In fact, consumers have developed a remarkable ability to incorporate amazing technological changes into their lives with very little disruption to their purchasing habits. Just as in every generation there have been a few technological changes, like iTunes, that have changed everything.

But one of the untold stories of the digital age is the surprising degree to which consumer behavior has remained stable in light of a revolution in technology, communication and media.

A few examples:

• According to the U.S. Department of Commerce, e-commerce accounted for 4.1 percent of retail purchasing in Q2 2010. Brick-and-mortar retailing still represents about 96 percent of consumer activity.

• A study done at Duke University (with the cooperation of TiVo, IRI and in association with the University of Chicago) and released in May showed that even households with TiVo watch 95 percent of their TV live. Professor Carl Mela, who led the study, said, "Our initial goal was to simply measure how bad DVRs were for advertisers. . . . We tried a vast array of methodological approaches to find a DVR effect. And we just couldn't . . . find [any] change in people's shopping patterns when we compare a group that has TiVo with a group that doesn't."

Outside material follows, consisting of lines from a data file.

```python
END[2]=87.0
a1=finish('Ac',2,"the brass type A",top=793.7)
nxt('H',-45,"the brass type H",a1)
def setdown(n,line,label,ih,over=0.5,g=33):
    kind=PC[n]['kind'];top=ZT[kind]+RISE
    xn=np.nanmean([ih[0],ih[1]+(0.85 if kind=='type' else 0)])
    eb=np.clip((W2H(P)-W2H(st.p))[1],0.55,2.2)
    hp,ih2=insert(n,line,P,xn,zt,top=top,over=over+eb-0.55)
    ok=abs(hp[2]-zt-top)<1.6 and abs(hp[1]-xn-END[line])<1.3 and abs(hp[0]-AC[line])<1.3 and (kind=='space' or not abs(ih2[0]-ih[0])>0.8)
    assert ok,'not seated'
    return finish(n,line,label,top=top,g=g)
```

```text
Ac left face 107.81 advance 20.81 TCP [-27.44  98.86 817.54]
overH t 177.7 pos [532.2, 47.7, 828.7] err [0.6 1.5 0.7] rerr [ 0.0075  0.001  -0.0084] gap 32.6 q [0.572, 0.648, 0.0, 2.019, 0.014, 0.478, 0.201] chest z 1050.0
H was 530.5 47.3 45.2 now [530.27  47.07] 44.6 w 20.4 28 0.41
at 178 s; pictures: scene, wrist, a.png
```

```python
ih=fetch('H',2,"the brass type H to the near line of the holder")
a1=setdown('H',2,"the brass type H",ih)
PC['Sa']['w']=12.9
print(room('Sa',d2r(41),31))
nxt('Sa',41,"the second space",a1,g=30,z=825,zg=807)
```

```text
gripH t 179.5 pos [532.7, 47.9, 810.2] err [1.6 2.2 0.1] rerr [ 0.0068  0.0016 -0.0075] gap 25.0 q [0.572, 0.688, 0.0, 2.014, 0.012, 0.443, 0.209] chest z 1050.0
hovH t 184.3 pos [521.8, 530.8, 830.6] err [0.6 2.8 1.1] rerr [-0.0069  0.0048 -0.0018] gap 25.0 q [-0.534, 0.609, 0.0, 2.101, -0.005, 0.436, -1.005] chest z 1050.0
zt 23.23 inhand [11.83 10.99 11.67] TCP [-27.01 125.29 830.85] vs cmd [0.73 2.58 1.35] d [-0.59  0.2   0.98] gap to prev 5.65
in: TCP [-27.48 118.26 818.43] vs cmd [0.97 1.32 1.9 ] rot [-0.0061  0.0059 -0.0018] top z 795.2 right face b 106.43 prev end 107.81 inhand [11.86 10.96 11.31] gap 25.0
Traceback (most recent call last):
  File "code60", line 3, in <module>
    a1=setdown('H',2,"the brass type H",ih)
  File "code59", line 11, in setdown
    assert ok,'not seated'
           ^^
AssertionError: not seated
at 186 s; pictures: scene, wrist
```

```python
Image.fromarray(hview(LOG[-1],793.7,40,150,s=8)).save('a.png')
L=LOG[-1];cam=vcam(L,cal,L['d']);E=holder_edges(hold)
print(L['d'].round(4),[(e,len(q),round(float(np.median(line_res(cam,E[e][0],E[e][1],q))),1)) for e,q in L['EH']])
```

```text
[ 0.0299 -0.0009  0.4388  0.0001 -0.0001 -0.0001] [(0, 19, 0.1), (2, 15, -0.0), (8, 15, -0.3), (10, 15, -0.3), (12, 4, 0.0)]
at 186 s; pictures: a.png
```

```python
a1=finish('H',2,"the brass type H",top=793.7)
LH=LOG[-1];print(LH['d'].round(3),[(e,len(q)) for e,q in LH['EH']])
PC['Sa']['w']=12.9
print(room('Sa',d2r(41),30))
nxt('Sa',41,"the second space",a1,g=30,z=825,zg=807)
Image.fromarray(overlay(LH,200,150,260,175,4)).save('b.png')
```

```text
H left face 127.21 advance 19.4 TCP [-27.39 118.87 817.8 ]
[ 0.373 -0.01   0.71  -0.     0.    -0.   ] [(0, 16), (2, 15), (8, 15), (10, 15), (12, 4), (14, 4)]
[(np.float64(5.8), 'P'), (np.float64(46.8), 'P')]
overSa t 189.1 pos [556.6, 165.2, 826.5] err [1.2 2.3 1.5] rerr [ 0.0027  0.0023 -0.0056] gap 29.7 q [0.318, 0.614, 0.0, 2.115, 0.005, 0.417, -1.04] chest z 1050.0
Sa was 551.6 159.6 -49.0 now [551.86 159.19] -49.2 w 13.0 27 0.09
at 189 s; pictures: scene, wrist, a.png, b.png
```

• Nielsen's Three Screen Report for the first quarter of 2010 shows that 99 percent of video is still viewed on a television. 1 percent is viewed online. Mobile viewing accounts for two-tenths of 1 percent of all video viewing. In other words, it essentially doesn't exist.

The marketing industry still hasn't gotten the memo that innovations in technology and media do not inexorably lead to major changes in consumer behavior. Over and over again, the facts tell us that these new technologies create small to moderate changes in purchasing behavior.

So why are we so enthusiastically supportive of the myth of The Thing That Will Change Everything? Simple. It's the Age of Hysteria. Keeping our clients in a state of anxiety is just plain good business.